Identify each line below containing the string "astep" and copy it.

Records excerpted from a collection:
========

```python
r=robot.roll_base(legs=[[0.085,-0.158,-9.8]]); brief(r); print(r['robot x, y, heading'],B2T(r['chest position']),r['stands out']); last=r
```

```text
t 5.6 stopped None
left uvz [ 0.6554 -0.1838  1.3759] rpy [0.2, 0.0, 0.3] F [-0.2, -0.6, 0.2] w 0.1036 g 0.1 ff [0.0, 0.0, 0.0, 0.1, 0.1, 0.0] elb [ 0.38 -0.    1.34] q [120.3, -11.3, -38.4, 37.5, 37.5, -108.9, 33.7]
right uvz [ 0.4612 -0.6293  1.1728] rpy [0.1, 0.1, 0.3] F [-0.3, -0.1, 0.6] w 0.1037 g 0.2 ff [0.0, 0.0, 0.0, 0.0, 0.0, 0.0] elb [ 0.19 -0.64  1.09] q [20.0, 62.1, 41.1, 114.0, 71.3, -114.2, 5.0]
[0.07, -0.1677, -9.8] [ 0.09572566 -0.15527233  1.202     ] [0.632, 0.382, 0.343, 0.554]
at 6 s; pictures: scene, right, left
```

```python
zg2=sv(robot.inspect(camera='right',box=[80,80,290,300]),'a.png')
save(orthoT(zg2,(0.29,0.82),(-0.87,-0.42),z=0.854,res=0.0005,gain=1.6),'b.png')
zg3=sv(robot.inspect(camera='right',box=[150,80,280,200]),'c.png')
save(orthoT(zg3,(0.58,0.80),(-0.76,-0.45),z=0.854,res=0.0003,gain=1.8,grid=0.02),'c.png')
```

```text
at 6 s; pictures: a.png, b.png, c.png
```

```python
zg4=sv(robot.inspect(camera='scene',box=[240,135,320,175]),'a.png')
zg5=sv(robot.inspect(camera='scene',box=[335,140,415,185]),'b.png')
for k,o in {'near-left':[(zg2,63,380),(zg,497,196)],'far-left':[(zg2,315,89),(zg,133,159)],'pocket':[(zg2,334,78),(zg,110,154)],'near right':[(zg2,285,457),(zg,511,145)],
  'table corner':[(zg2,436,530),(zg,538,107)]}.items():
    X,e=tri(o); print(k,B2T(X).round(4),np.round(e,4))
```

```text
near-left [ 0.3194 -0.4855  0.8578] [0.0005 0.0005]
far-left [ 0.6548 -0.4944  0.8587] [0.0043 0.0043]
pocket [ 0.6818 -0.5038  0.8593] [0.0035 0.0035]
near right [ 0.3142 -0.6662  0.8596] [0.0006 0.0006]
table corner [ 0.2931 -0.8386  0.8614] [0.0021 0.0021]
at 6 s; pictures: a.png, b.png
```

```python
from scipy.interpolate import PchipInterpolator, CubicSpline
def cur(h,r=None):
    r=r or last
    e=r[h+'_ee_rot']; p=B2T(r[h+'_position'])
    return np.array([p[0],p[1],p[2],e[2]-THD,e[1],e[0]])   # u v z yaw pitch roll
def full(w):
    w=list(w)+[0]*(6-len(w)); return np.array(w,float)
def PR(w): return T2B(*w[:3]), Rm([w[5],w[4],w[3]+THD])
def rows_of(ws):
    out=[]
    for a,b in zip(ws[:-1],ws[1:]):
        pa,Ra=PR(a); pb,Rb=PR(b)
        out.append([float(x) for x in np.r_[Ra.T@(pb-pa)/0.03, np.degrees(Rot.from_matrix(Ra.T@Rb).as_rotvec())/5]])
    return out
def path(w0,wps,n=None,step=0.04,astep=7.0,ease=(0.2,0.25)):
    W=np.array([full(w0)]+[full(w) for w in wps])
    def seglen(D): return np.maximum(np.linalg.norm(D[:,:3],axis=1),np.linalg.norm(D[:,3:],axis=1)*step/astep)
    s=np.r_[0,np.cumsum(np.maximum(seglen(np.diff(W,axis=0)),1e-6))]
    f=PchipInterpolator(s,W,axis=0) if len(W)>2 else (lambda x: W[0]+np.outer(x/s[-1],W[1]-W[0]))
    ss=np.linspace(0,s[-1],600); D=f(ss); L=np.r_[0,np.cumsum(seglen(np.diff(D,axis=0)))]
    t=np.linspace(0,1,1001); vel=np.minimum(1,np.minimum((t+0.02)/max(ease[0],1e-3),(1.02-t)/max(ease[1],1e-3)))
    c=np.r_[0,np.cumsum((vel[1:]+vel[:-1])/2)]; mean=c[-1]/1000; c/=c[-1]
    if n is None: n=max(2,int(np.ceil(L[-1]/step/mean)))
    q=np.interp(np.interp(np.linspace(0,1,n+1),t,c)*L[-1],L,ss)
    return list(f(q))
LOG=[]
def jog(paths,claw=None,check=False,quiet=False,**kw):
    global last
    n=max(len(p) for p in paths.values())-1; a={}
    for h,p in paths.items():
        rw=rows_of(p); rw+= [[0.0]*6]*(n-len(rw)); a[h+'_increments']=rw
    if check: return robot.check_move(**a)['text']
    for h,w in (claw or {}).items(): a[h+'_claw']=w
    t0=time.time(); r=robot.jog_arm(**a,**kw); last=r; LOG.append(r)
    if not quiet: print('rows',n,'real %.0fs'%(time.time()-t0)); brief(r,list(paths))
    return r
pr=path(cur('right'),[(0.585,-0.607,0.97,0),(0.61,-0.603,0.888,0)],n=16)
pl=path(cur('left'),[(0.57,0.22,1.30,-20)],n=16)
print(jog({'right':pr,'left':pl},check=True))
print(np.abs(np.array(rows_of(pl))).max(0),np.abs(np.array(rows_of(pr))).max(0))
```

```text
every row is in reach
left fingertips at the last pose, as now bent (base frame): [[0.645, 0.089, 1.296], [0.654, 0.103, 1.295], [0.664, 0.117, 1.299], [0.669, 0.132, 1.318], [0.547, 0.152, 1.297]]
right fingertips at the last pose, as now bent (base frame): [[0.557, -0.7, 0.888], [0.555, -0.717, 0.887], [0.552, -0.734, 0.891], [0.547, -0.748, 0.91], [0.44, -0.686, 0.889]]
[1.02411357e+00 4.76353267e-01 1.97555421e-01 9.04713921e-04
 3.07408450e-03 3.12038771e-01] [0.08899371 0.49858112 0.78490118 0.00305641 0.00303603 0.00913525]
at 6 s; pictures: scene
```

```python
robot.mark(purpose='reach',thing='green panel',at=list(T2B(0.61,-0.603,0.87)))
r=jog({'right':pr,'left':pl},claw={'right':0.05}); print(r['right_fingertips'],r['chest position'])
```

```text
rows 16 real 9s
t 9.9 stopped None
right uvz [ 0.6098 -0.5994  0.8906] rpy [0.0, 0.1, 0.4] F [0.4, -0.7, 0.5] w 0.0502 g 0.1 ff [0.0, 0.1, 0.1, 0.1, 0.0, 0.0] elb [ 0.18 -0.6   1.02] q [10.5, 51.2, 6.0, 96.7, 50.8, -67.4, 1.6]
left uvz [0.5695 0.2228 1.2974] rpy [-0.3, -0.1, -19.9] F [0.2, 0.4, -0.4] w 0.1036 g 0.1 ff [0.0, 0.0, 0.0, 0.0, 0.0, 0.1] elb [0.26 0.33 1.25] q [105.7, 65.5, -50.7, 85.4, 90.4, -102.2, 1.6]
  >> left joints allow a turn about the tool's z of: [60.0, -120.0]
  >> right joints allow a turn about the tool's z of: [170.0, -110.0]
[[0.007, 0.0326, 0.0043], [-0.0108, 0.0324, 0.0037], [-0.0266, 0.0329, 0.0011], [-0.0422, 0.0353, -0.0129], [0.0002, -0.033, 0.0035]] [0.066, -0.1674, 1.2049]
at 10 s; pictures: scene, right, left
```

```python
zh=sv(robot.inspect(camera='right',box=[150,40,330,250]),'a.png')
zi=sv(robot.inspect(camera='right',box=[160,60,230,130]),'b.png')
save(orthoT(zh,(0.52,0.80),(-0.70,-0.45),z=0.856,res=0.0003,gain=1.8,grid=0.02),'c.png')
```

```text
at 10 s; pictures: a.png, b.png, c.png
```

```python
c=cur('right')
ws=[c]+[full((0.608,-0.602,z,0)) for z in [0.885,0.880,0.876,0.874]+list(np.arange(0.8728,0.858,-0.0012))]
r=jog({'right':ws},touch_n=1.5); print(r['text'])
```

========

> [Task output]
def path(w0,wps,n=None,step=0.04,astep=7.0,ease=(0.2,0.25)):
    def seglen(D): return np.maximum(np.linalg.norm(D[:,:3],axis=1),np.linalg.norm(D[:,3:],axis=1)*step/astep)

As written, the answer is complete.